While the current semester has begun, enrolment is open and ongoing and new students may start at any time, according to Marks. More information and a course catalog are available by visiting and clicking on Academy of Continuing Education under Supports & Services.

Terrell Ross, 26, has been an ACE student since the academy's inception and this semester is taking five classes.

"I love it," he said. "The classes are easy but the challenges our teachers give us can be hard and show us we can do it. I like this more than school when I was younger."

Dianna Simms, 25, is taking three classes.
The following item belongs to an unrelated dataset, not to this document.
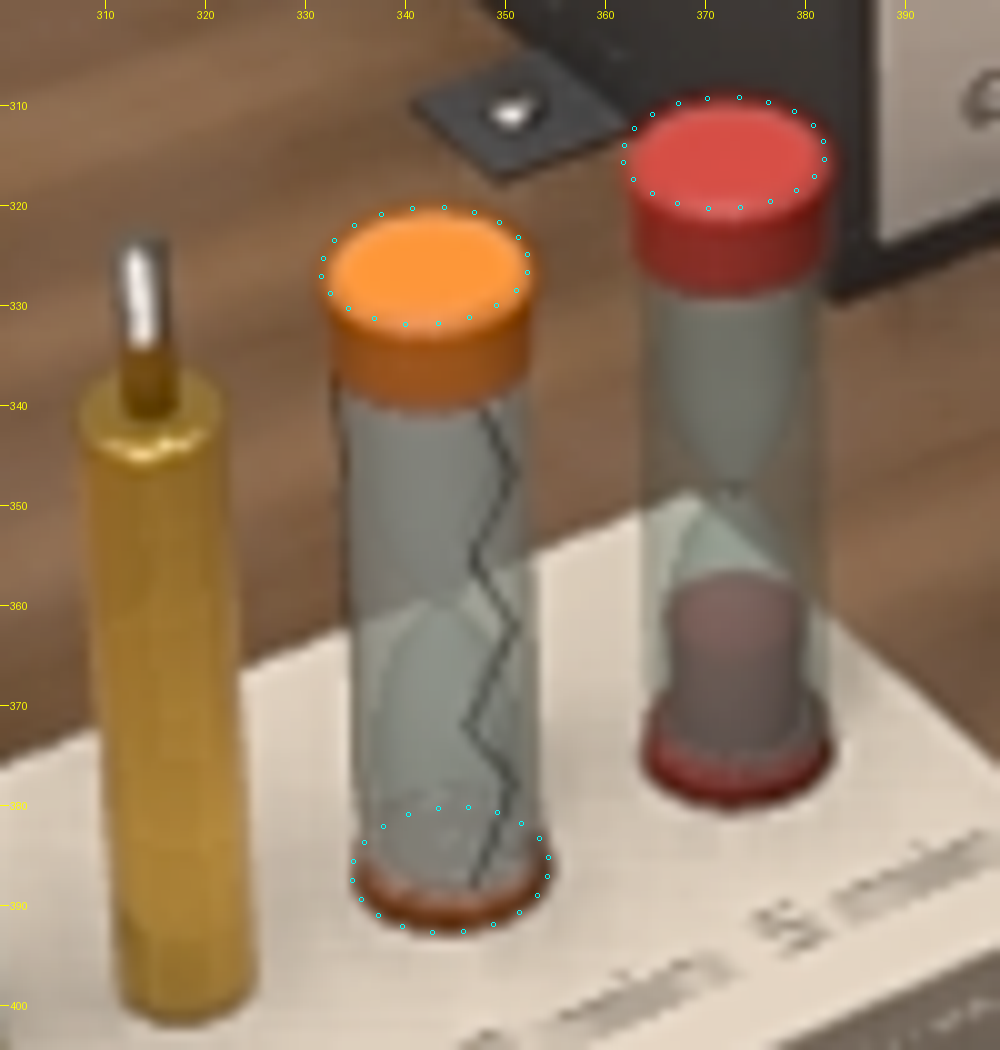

She has a vision impairment and appreciates that the teachers adjust to compensate for that, such as during reading class.

"I can ask the teacher to enlarge it and I improve my comprehension," she said. "I can't even use a ruler but I can paint and write poetry."

Narci Lopez, 34, who is taking six classes, is in her second year at ACE after relocating from New York, where she was disappointed with her learning options.

"I wanted to learn more and this is a good opportunity and challenge," she said. "I want to go to college to learn more about arts and crafts and bring them out into the community."

There are 45 students enrolled in the current semester and class sizes are kept small so individual attention can be given to each student and classes can be tailored to individual needs, according to Marks.

Whenever possible, ACE curriculum are developed in accordance with the New Jersey Department of Education (NJDOE) guidelines, implementing Core Curriculum Content Standards along with compatible Learning Strands, Cumulative Progress Indicators and Student Learning Objectives aligned with the most current format information offered by the NJDOE, he added.

The Academy of Continuing Education is a program of Community Access Unlimited (CAU), a statewide nonprofit providing support programs and services to adults with disabilities as well as youth served under the Department of Children and Families (DCF) to enable them to live independently in the community, providing supports in areas including housing, vocational skills and life-skills training, education, advocacy and recreation.

About Community Access Unlimited

Community Access Unlimited (CAU), celebrating its 38th year in 2017, supports people with special needs in achieving real lives in the community. CAU provides support and gives voice to adults and youth who traditionally have little support and no voice in society. CAU helps people with housing, life skills, employment, money management, socialization and civic activities. CAU also supports opportunities for advocacy through training in assertiveness, decision-making and civil right. CAU currently serves more than 6,000 individuals and families, with the number served growing each year. For more information about CAU and its services, contact us by phone at 908.354.3040, online at or by mail at 80 West Grand Street, Elizabeth, NJ 07202.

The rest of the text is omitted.